La riposte était bienvenue, mais il faut bien voir que nous sommes entrés dans un ordre assez "berlusconien", impitoyable pour les citoyens modestes quand tout le reste du système est mobilisé pour protéger les élites proches du pouvoir et de l'argent.

Vous comparez ce gouvernement à celui de Silvio Berlusconi ?

L'activisme répressif du gouvernement, et de Nicolas Sarkozy en particulier, pose un grand nombre de problèmes. Une République peut être sévère si elle est juste. Or nous assistons au blindage constitutionnel de l'impunité du chef de l'Etat, à la stigmatisation publique du procureur de Montgolfier pendant qu'on jette en prison José Bové, qui n'a fait que défendre le principe de précaution que M. Chirac prétend faire inscrire dans le préambule de la Constitution. C'est un ordre inégalitaire qui s'installe. La réforme des marchés publics participe à la tendance au "berlusconisme" du gouvernement. M. Raffarin ne peut pas tenir un discours dans lequel il réclame l'impunité zéro pour la délinquance de voirie et organiser une amnistie déguisée pour les délits des plus favorisés.

Quelle position adopterez-vous sur l'immigration ?

Le projet Sarkozy remet en question le relatif consensus qu'avait construit Jean-Pierre Chevènement en 1997. Nous devrons faire des propositions pour une immigration raisonnable et maîtrisée qui en fera reconnaître la nécessité et refusera l'irrationnel que propage l'électoralisme de la droite sur le sujet. La question de la régularisation des sans-papiers, comme de l'instauration de quotas, doit être envisagée dans cet esprit.

Vous n'avez pas été suivi par les militants PS sur l'Europe. Que pensez-vous aujourd'hui du projet de Constitution ?

Comme nous sommes de fervents Européens, nous avons une conception exigeante de l'Europe, qui fonctionne, aujourd'hui, comme une sorte de "dictature éclairée" et fait le lit des populismes. Le projet de M. Giscard d'Estaing ne prévoit aucun contrôle démocratique des citoyens, ni de gouvernement économique et social européen. Il confirme nos craintes que l'élargissement n'aboutisse à la création d'une vaste zone libre d'échanges sans véritable gouvernement. Après avoir été obligé de voter Chirac, faudra-t-il voter Giscard ?

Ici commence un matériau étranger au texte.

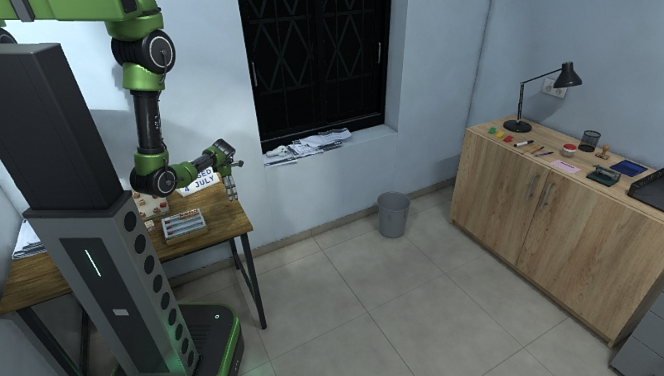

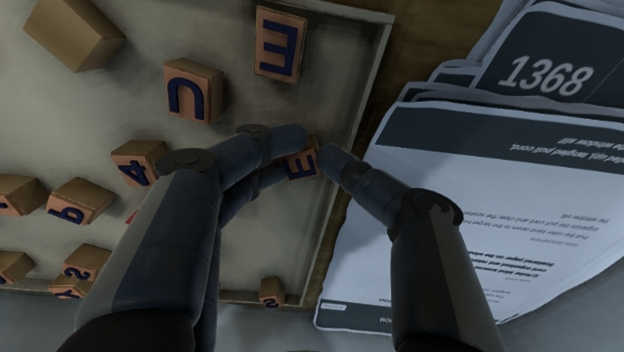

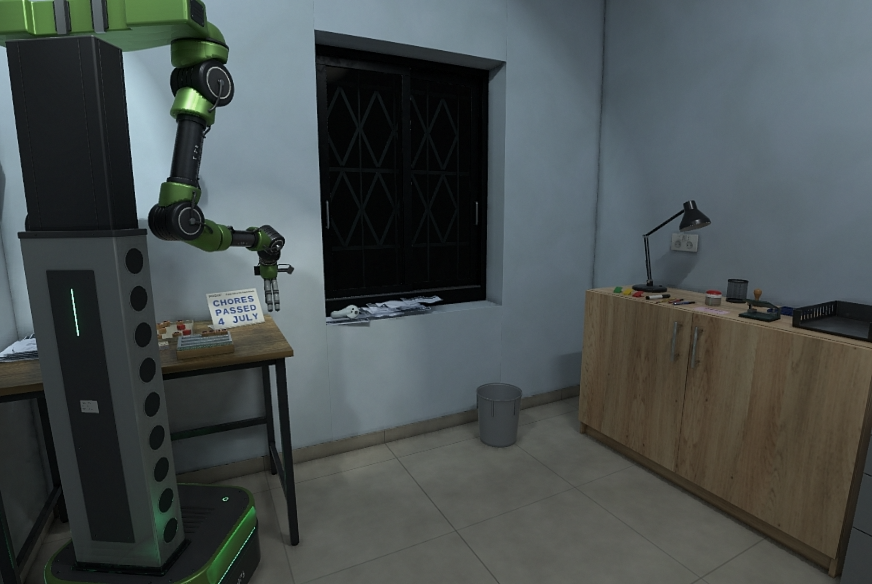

Vous êtes plutôt discret sur le rassemblement de la gauche...

Cela ne veut pas dire que nous sommes inactifs. Nous rencontrons ceux qui ont quitté les appareils et qui sortent du PS parce qu'ils doutent de sa capacité à être autre chose qu'un parti mollettiste. Aujourd'hui, la confiance entre la gauche mouvementiste et la gauche de gestion est très abîmée. Notre approche de la mondialisation, de l'Europe, notre combat pour une nouvelle République plus juste et plus démocratique offrent des orientations nouvelles dans lesquelles les partisans de ces deux gauches pourront se reconnaître et s'unir.

Minoritaire, comment comptez-vous peser sur le parti ?

Nous sommes l'une des premières forces du PS. Sa majorité n'est qu'un assemblage de baronnies qui se désunit devant chaque question fondamentale. Notre travail consiste à injecter des idées nouvelles, à proposer d'autres formes d'action et à participer, par notre énergie, à la construction d'un PS différent. J'ai cru déceler des évolutions notoires dans le discours de la direction : c'est donc que notre influence est grande.

Vous voilà au bureau national, premier secrétaire d'une fédération. Vous êtes un homme d'appareil...

Effectivement, car j'entends construire un nouveau Parti socialiste. Le parti doit changer ses pratiques et ses visages. S'y investir est une priorité. Je lance un appel à tous les citoyens de gauche à nous y rejoindre.

Propos recueillis par I. M.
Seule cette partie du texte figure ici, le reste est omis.